I'd been passively suicidal for 10 years at that point (and was on various antidepressants almost all of that time). For several years (1999, 2004-6) I was daydreaming up to 30 minutes a day for those years about how much of a relief it would be to actually do it. But aside from one brief instance in 1998 the desire had never gone 'active' like it did towards the end of last year, accompanied by my injury's pain skyrocketing, and physically shaking so bad that I couldn't sleep for days even with a hefty dose of painkillers in my system.
A week after the crisis started I got straight A's on my finals. But I was still at my breaking point, and my doctor wasn't happy when I told him the painkiller prescription had saved me from being entirely consumed by emotional stress. He put me on Xanax to keep me stable for the crisis to pass, which managed to give me worse constipation than the hydrocodone ever had. Life is seriously messed up that way when it comes to side effects.
What I worry about is how many people would have put off suicide like I did if they'd had a bottle of 'euphoria' within arm's reach like I did when the suicide impulse went 'Active'. As it was I was so distraught I barely had the mental capacity to consider misusing the medication like that. And I sure wasn't happy about taking them for that purpose. But considering the alternative, I don't think I made the wrong choice.
I'm more frustrated thinking that the person I've hated myself over losing to suicide might have been around if they'd had an emergency-brake-in-a-bottle like I did.
Frustrated more because the addiction factor is probably too much of a risk even for people that are imminently suicidal, even with medical supervision. Life isn't fair.

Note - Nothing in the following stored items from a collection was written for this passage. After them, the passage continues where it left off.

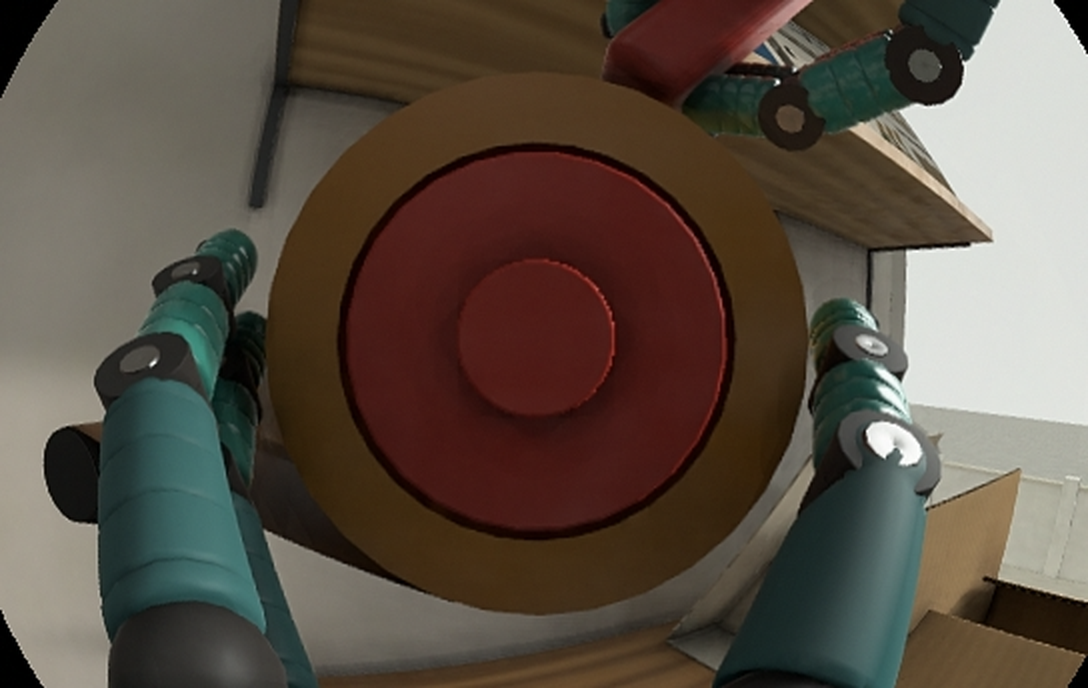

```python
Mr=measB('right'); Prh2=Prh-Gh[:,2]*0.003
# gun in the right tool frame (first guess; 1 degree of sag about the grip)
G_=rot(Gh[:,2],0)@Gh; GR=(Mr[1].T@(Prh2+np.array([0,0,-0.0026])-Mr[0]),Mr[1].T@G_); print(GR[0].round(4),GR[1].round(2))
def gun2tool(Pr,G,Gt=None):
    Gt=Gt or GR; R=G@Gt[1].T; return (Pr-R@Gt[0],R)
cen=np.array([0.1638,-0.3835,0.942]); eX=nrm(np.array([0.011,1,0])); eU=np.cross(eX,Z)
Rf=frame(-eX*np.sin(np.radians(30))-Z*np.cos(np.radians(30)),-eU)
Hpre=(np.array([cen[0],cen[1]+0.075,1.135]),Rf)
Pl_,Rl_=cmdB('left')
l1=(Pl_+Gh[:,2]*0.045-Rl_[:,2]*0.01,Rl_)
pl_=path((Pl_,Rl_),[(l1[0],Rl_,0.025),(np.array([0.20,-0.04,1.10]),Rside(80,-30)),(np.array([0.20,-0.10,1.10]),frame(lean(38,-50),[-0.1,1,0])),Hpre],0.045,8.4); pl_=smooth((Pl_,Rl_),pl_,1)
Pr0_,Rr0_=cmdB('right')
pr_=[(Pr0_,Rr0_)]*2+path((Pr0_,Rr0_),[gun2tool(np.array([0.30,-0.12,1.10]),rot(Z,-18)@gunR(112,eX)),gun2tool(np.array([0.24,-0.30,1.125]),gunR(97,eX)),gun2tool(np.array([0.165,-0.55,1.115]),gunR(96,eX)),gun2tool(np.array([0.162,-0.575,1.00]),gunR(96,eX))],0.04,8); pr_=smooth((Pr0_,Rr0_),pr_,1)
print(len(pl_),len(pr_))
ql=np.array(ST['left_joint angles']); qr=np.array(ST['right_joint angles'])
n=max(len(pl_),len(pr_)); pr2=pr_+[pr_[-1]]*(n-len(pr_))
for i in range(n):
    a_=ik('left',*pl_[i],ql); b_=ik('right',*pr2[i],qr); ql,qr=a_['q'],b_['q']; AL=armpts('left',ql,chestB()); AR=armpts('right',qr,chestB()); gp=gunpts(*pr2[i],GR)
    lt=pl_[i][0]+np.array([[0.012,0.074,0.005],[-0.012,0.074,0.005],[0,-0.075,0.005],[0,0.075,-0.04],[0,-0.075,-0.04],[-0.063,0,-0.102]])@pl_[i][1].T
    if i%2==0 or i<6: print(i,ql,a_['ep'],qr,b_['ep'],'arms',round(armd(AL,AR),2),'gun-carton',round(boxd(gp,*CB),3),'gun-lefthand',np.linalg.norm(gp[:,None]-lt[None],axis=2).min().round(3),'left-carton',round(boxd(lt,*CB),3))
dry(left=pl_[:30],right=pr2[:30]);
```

You had an injury that causes pain that required it. Don't confuse the two. When a person has a pre-existing physical and psychiatric disability they have to make sure to not take one medication for the other purpose. For example, I have dystonic spasms. I take several muscle relexants. They are not a controlled substances but better not to say the names of them although they are standard approved prescriptions. Before the spasms were treated, they were so bad that the pain brought on suicidal ideations. If I have spasms then it is appropriate to take these medications for them but I have them at fixed dosages I discuss with my neurologist. But if I had an episode from depression (which is an aspect of my psychiatric disability, I do have moodswings) that would cause suicidal ideations (which happenned before my current recovery) then taking a muscle relexant for it would be the wrong idea. The same applies to what you discuss.
As for Xanax it can run out of effectiveness after a while as its generally meant for long term use. Klonopin and other related benzos are more meant for longer use. But a benzo might not be a good idea if someone is self medicating which you might be. Talk that over with your psychiatrist. That doesn't make you a drug addict. But the moment you use a pain killer for something other than pain you are using it for the wrong purpose. You should speak to your psychiatrist about all this and about having the anti-depressents you are on adjusted if you feel they don't work. But as for the pain killers if you physically don't need them ask for help in getting off them at the rate your doctor schedules because in the long run they will impeed your recovery not help it. They just numb the depression. They don't treat it in the same manner as an anti-depressent.